- Directed by: Denison Clift
- Written by: Denison Clift
- Starring: Fay Compton Gerald Ames Ivan Samson John Stuart
- Production company: Ideal Film Company
- Distributed by: Ideal Film Company
- Release date: October 1923;
- Country: United Kingdom
- Language: English

= The Loves of Mary, Queen of Scots =

1923 film by Denison Clift

The Loves of Mary, Queen of Scots is a 1923 British silent historical film directed by Denison Clift and starring Fay Compton, Gerald Ames and Ivan Samson. The film depicts the life of Mary, Queen of Scots, and her eventual execution.

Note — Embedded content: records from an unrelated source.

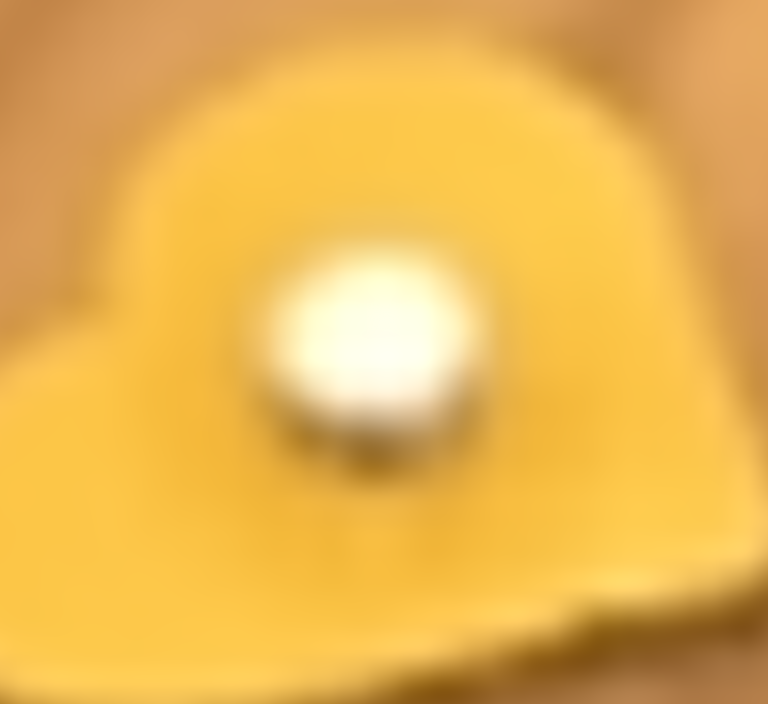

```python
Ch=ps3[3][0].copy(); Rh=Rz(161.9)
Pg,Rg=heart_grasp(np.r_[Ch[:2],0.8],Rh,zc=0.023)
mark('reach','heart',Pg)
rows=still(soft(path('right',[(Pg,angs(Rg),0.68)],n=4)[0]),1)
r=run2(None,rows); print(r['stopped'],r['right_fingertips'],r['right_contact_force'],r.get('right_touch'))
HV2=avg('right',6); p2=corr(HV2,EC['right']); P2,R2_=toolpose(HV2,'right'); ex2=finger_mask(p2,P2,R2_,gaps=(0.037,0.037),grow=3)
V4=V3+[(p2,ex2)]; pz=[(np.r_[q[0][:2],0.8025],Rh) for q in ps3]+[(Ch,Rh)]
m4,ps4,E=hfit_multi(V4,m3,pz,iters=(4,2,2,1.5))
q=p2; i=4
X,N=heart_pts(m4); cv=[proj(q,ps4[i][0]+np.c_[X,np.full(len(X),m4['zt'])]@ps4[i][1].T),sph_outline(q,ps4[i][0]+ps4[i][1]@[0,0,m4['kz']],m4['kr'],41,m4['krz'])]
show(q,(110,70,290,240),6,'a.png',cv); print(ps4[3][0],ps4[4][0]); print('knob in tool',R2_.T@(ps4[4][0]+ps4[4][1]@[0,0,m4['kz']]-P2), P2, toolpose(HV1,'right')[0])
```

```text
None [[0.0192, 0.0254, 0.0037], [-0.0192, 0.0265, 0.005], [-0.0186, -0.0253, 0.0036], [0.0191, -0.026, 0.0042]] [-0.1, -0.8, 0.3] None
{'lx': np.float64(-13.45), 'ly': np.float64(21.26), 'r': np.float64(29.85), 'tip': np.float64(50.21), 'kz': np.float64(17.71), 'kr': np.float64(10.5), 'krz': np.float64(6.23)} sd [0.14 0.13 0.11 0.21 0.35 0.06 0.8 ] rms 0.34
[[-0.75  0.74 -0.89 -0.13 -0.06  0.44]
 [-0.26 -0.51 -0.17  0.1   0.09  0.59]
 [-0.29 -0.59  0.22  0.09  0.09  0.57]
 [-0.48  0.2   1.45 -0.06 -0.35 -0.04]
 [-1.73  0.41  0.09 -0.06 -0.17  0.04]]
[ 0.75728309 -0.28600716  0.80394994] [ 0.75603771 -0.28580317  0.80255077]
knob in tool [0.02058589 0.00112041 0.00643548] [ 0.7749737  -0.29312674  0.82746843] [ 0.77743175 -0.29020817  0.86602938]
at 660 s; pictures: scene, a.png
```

It was one of the final films made by Ideal, one of the leading British studios, before they were hit by the Slump of 1924. It is most likely considered a lost film.

==Cast==
- Fay Compton as Mary Stuart
- Gerald Ames as Bothwell
- Ivan Samson as Lord Dudley
- John Stuart as George Douglas
- Ellen Compton as Queen Elizabeth I of England
- Lionel d'Aragon as Moray
- Harvey Braban as Ruthven
- Irene Rooke as Catherine de' Medici
- Donald Macardle as Francis II
- René Maupré as Rizzio
- Ernest A. Douglas as Cardinal
- Sydney Seaward as Lord Douglas
- Edward Sorley as John Knox
- Betty Faire as Mary Beaton
- Dorothy Fane as Mary Beaton
- Nancy Kenyon as Mary Fleming
- Julie Hartley-Milburn as Mary Seaton
- Basil Rathbone (uncredited)
- Jack Cardiff (uncredited)

==Bibliography==
- Low, Rachael. The History of British Film, Volume 4 1918-1929. Routledge, 1997.